I have never enjoyed bike riding so much. It is like having both the pristine wilderness and alpine vistas of backpacking, but the gentle grades of a rail trail. We couldn’t pass by Jordan Pond House without tasting its famous popovers. Sitting at a sunny dining table on the lawn, we are served tea and a basket of warm popovers. As we butter our crispy-shelled baked goods and slather the moist, chewy inside with strawberry jam, we gaze out over Jordan Pond. Behind it two round mountains called the “Bubbles” rise from the flaming forest.

Along the carriage roads are great side trails to hike. In the afternoon we decide to try the Triad, a short, steep climb through the forest and over a bald granite dome to the summit. There, we rest on the sun-warmed rock and squint at the glittering ponds and ocean.

On our second day we head to the visitor’s center to see a rather old-fashioned documentary about the park in which a husky-voiced man exclaims over Acadia’s “precious, private pockets of peace.” We spend the rest of the day driving the park’s one-way loop road along the coast, stopping at Sand Beach and sea cliffs to take pictures. Farther around Mount Desert Island, we stop at Thunder Hole and stroll down a little path on the sea rocks to where the waves gurgle into the stone cavities, are sucked out, and spewed up in puffs of spray.

Outside of Northeast Harbor, we climb a series of stacked terraces along a pine-forested cliff to the quaint Thuya Gardens that overlook the bay. Down below, we enjoy a picnic of caper and eggplant-stuffed peppers with cheese and crackers on the rocks. In the harbor, sailboats and fishing vessels bob.

One day we head up and off Mount Desert Island to go 45 miles east and back down around the Schoodic Peninsula to Schoodic Point. Although part of Acadia National Park, it is its own secluded spit of land and not nearly as visited. With no bike trails, we cycle on the road that is one way and has little traffic. The views are gorgeous from the highway winding along the edge of the sea. We stop to walk out on the shoals, jutting into the water. Waves crash on the smooth stones and clink and clatter in the surf.
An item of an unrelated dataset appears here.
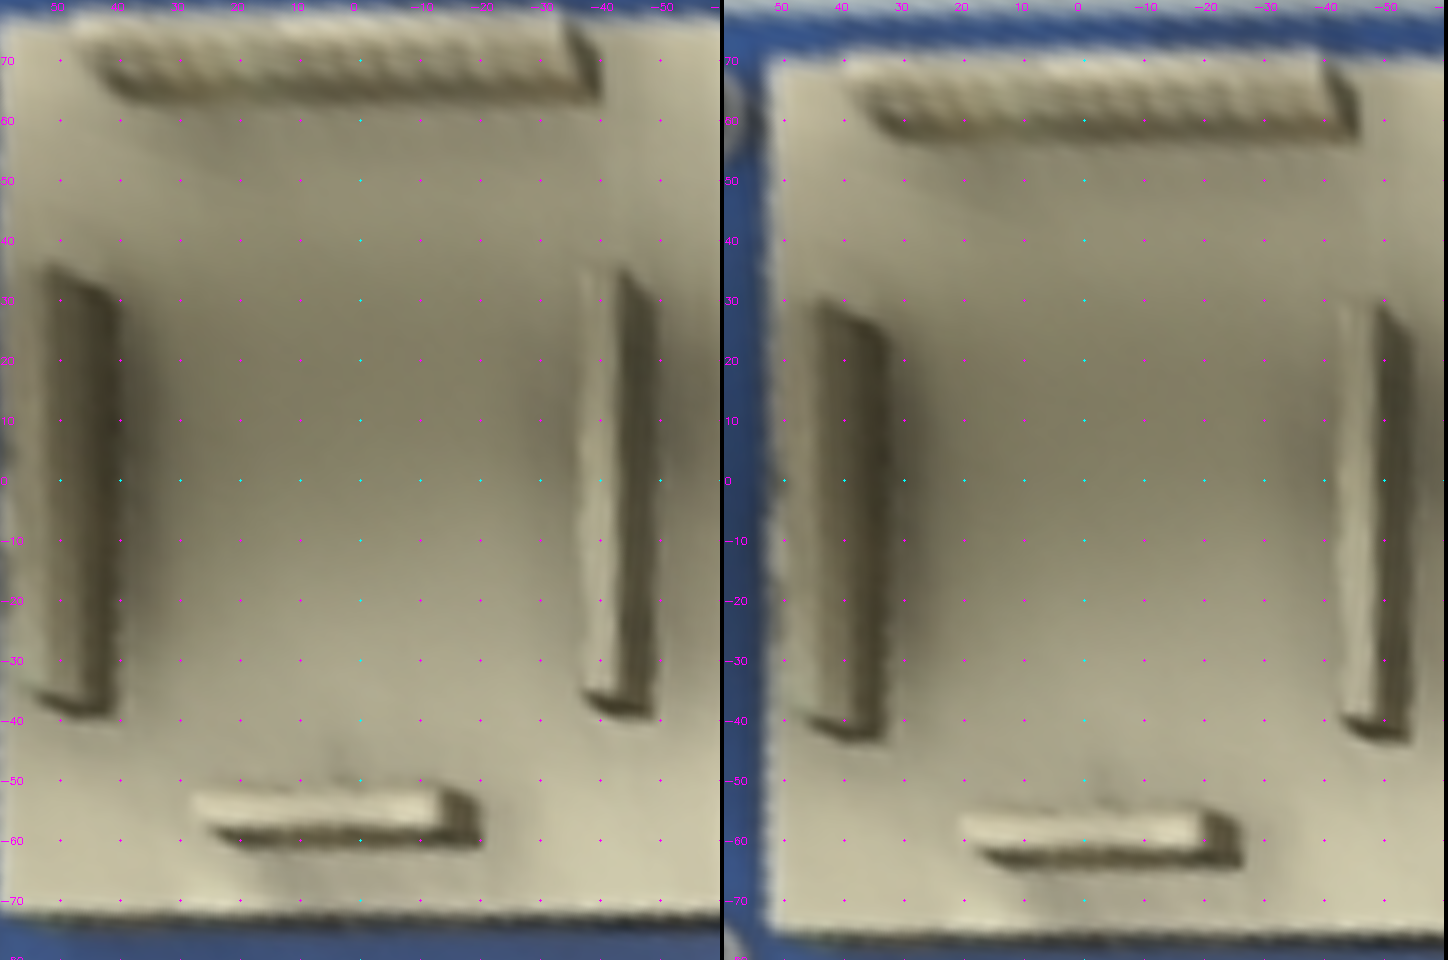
We pick up the sea-polished stones and stow them in our pockets.

At Schoodic Point we sit on slabs of sun-warmed granite and picnic amongst the squawking gulls. We chuck an apple core to one who promptly swallows it whole. It stands there half-stunned, its crop swollen with the fruit, until we fear it may keel over.

The tide is out late this afternoon, so back on Mount Desert Island we pack a blueberry pie from famous Helen’s restaurant and walk out to Bar Island. At low tide the waters recede to expose a rocky sand bar to the island from downtown. We hike over the glistening rocks, our shoes crunching on the barnacles and seaweed. On Bar Island we climb a small hill to a vista hacked out of the foliage. The pie has come out of the pan and collapsed in a pile of blue mush.
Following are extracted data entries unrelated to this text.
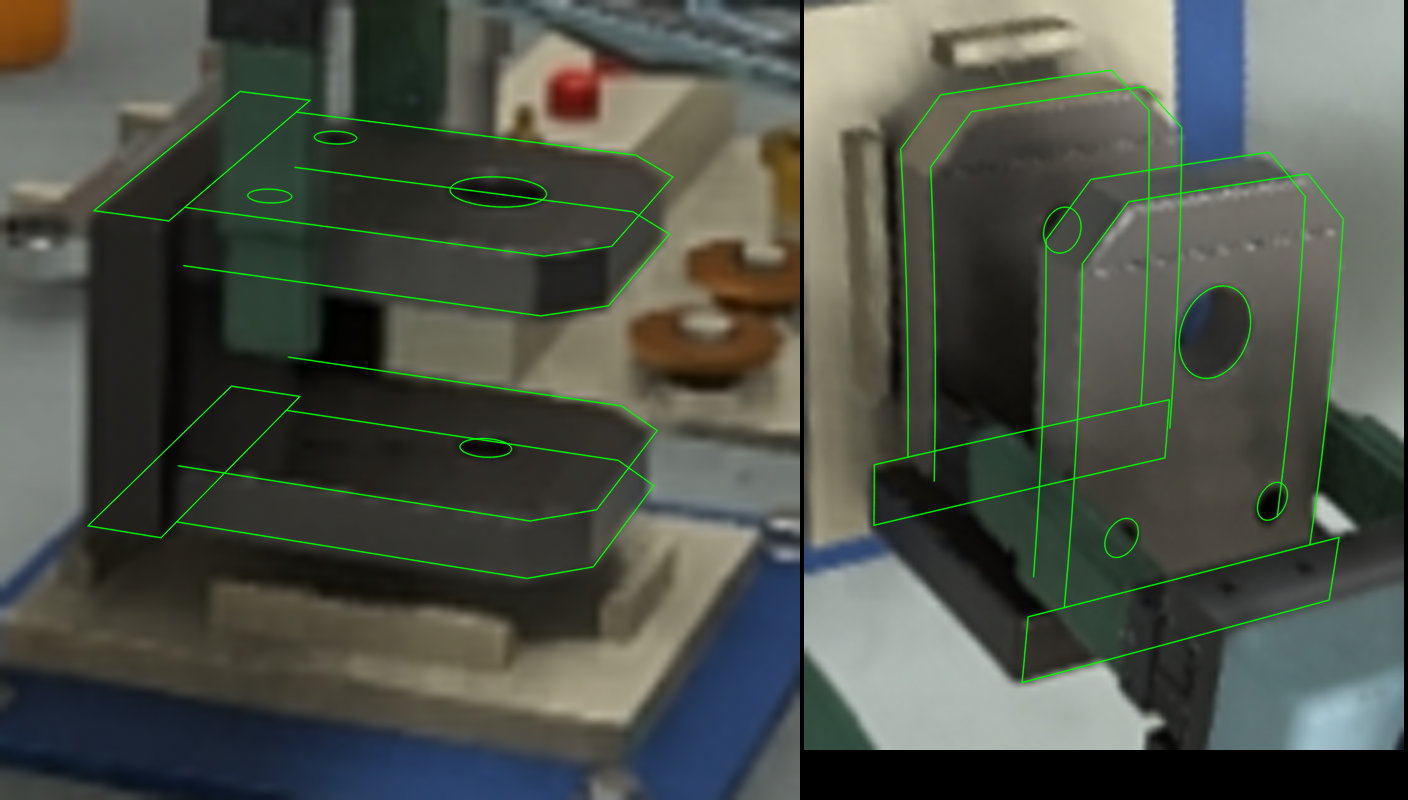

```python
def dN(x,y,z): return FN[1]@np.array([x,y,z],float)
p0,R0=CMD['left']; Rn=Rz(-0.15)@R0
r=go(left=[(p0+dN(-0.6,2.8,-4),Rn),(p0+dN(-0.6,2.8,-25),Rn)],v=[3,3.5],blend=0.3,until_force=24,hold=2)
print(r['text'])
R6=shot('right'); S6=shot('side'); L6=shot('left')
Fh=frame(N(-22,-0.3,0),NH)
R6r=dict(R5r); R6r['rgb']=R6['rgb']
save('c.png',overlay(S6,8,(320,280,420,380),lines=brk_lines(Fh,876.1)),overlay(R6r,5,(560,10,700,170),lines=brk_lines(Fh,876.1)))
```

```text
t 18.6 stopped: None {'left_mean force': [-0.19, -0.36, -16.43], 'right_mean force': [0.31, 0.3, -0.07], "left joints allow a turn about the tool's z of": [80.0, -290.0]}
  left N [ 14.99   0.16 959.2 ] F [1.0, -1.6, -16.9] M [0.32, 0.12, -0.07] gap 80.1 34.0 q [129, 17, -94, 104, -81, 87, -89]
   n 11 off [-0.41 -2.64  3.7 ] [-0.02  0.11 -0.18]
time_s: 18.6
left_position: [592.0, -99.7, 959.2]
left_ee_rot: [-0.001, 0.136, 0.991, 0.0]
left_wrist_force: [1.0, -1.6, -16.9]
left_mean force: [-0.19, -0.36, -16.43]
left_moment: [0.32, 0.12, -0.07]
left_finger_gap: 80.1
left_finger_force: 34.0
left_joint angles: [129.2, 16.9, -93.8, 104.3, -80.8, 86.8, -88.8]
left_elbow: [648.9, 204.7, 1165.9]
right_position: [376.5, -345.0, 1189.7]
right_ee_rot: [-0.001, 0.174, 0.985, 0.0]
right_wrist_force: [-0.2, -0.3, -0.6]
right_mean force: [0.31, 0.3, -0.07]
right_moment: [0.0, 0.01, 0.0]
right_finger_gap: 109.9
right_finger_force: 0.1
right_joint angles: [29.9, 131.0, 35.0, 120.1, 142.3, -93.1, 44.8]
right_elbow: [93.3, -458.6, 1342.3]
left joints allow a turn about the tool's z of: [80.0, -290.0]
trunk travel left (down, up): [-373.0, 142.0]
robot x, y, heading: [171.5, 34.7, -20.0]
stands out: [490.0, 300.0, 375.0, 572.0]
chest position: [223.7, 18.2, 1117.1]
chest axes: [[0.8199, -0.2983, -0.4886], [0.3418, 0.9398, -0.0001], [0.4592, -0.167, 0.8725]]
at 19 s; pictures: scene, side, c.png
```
We couldn’t leave Acadia without seeing the sun rise on North America from the summit of Mount Cadillac. On our last morning, the alarm wakes us at 5:45. We shove our duffel bags into the car and grab the muffins our B&B hosts set out. The sky is already bathed in a curtain of pink haze and Mom shoots up the mountain, the car lurching on the curves.

We run over the granite dome to stand on its brow just as a pool of sun ripples on the horizon. It is flaming orange, shimmering in waves of heat. It began to take the shape of a globe. A band of tangerine and watermelon sky stretches across the horizon, and before long the rocks are shining in honey light. The sun has risen on Acadia.